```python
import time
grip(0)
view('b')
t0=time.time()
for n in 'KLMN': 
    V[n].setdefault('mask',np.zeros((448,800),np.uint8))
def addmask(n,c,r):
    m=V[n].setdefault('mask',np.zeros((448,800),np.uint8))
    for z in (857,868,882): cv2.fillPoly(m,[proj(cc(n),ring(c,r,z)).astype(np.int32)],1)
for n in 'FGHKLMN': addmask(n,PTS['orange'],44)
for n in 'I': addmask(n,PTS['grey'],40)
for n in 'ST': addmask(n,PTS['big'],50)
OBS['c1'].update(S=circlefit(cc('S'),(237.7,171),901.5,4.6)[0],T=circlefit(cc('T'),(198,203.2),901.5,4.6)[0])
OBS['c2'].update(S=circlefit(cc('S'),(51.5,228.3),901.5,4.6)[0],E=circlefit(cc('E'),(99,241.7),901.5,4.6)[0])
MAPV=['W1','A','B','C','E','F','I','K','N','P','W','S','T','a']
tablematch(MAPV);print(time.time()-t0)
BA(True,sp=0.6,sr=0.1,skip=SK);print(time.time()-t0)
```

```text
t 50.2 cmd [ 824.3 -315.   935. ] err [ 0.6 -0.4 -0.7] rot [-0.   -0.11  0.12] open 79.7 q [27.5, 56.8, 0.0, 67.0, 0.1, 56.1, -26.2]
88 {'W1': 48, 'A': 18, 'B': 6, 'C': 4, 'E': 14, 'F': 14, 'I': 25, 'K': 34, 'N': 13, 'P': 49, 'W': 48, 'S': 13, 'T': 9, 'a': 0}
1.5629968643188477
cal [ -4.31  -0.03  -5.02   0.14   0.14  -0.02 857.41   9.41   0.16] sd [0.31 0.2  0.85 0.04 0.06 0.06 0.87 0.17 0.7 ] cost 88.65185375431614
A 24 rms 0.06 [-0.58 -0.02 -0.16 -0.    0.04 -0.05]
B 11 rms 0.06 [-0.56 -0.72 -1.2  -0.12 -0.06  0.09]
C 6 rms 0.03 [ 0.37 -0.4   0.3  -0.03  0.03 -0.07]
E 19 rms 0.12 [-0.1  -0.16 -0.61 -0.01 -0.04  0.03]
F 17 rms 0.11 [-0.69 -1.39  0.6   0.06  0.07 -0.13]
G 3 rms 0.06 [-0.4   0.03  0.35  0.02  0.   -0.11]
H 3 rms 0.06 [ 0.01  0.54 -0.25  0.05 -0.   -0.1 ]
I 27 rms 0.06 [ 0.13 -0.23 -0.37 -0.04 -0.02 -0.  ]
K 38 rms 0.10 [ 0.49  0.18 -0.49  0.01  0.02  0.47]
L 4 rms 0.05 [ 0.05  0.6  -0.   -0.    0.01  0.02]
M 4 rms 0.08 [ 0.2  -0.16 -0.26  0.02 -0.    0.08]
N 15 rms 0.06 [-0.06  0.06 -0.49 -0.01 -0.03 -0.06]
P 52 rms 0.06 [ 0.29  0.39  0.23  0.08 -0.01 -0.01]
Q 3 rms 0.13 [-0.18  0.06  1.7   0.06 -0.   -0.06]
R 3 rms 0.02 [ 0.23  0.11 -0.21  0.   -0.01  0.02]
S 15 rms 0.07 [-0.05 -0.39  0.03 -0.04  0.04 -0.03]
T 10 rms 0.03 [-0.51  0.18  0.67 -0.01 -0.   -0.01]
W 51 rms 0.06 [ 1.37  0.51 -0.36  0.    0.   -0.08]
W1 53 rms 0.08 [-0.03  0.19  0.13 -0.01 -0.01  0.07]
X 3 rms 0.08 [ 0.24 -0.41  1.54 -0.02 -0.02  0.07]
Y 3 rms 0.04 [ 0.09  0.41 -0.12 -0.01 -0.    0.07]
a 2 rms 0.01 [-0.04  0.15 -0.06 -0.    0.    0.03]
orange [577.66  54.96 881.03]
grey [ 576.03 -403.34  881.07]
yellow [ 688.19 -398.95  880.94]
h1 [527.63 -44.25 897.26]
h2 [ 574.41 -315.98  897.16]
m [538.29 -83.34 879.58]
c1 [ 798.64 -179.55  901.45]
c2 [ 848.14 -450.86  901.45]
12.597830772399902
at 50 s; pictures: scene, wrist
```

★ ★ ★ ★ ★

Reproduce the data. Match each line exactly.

```python
import time
grip(0)
view('b')
t0=time.time()
for n in 'KLMN': 
    V[n].setdefault('mask',np.zeros((448,800),np.uint8))
def addmask(n,c,r):
    m=V[n].setdefault('mask',np.zeros((448,800),np.uint8))
    for z in (857,868,882): cv2.fillPoly(m,[proj(cc(n),ring(c,r,z)).astype(np.int32)],1)
for n in 'FGHKLMN': addmask(n,PTS['orange'],44)
for n in 'I': addmask(n,PTS['grey'],40)
for n in 'ST': addmask(n,PTS['big'],50)
OBS['c1'].update(S=circlefit(cc('S'),(237.7,171),901.5,4.6)[0],T=circlefit(cc('T'),(198,203.2),901.5,4.6)[0])
OBS['c2'].update(S=circlefit(cc('S'),(51.5,228.3),901.5,4.6)[0],E=circlefit(cc('E'),(99,241.7),901.5,4.6)[0])
MAPV=['W1','A','B','C','E','F','I','K','N','P','W','S','T','a']
tablematch(MAPV);print(time.time()-t0)
BA(True,sp=0.6,sr=0.1,skip=SK);print(time.time()-t0)
```

```text
t 50.2 cmd [ 824.3 -315.   935. ] err [ 0.6 -0.4 -0.7] rot [-0.   -0.11  0.12] open 79.7 q [27.5, 56.8, 0.0, 67.0, 0.1, 56.1, -26.2]
88 {'W1': 48, 'A': 18, 'B': 6, 'C': 4, 'E': 14, 'F': 14, 'I': 25, 'K': 34, 'N': 13, 'P': 49, 'W': 48, 'S': 13, 'T': 9, 'a': 0}
1.5629968643188477
cal [ -4.31  -0.03  -5.02   0.14   0.14  -0.02 857.41   9.41   0.16] sd [0.31 0.2  0.85 0.04 0.06 0.06 0.87 0.17 0.7 ] cost 88.65185375431614
A 24 rms 0.06 [-0.58 -0.02 -0.16 -0.    0.04 -0.05]
B 11 rms 0.06 [-0.56 -0.72 -1.2  -0.12 -0.06  0.09]
C 6 rms 0.03 [ 0.37 -0.4   0.3  -0.03  0.03 -0.07]
E 19 rms 0.12 [-0.1  -0.16 -0.61 -0.01 -0.04  0.03]
F 17 rms 0.11 [-0.69 -1.39  0.6   0.06  0.07 -0.13]
G 3 rms 0.06 [-0.4   0.03  0.35  0.02  0.   -0.11]
H 3 rms 0.06 [ 0.01  0.54 -0.25  0.05 -0.   -0.1 ]
I 27 rms 0.06 [ 0.13 -0.23 -0.37 -0.04 -0.02 -0.  ]
K 38 rms 0.10 [ 0.49  0.18 -0.49  0.01  0.02  0.47]
L 4 rms 0.05 [ 0.05  0.6  -0.   -0.    0.01  0.02]
M 4 rms 0.08 [ 0.2  -0.16 -0.26  0.02 -0.    0.08]
N 15 rms 0.06 [-0.06  0.06 -0.49 -0.01 -0.03 -0.06]
P 52 rms 0.06 [ 0.29  0.39  0.23  0.08 -0.01 -0.01]
Q 3 rms 0.13 [-0.18  0.06  1.7   0.06 -0.   -0.06]
R 3 rms 0.02 [ 0.23  0.11 -0.21  0.   -0.01  0.02]
S 15 rms 0.07 [-0.05 -0.39  0.03 -0.04  0.04 -0.03]
T 10 rms 0.03 [-0.51  0.18  0.67 -0.01 -0.   -0.01]
W 51 rms 0.06 [ 1.37  0.51 -0.36  0.    0.   -0.08]
W1 53 rms 0.08 [-0.03  0.19  0.13 -0.01 -0.01  0.07]
X 3 rms 0.08 [ 0.24 -0.41  1.54 -0.02 -0.02  0.07]
Y 3 rms 0.04 [ 0.09  0.41 -0.12 -0.01 -0.    0.07]
a 2 rms 0.01 [-0.04  0.15 -0.06 -0.    0.    0.03]
orange [577.66  54.96 881.03]
grey [ 576.03 -403.34  881.07]
yellow [ 688.19 -398.95  880.94]
h1 [527.63 -44.25 897.26]
h2 [ 574.41 -315.98  897.16]
m [538.29 -83.34 879.58]
c1 [ 798.64 -179.55  901.45]
c2 [ 848.14 -450.86  901.45]
12.597830772399902
at 50 s; pictures: scene, wrist
```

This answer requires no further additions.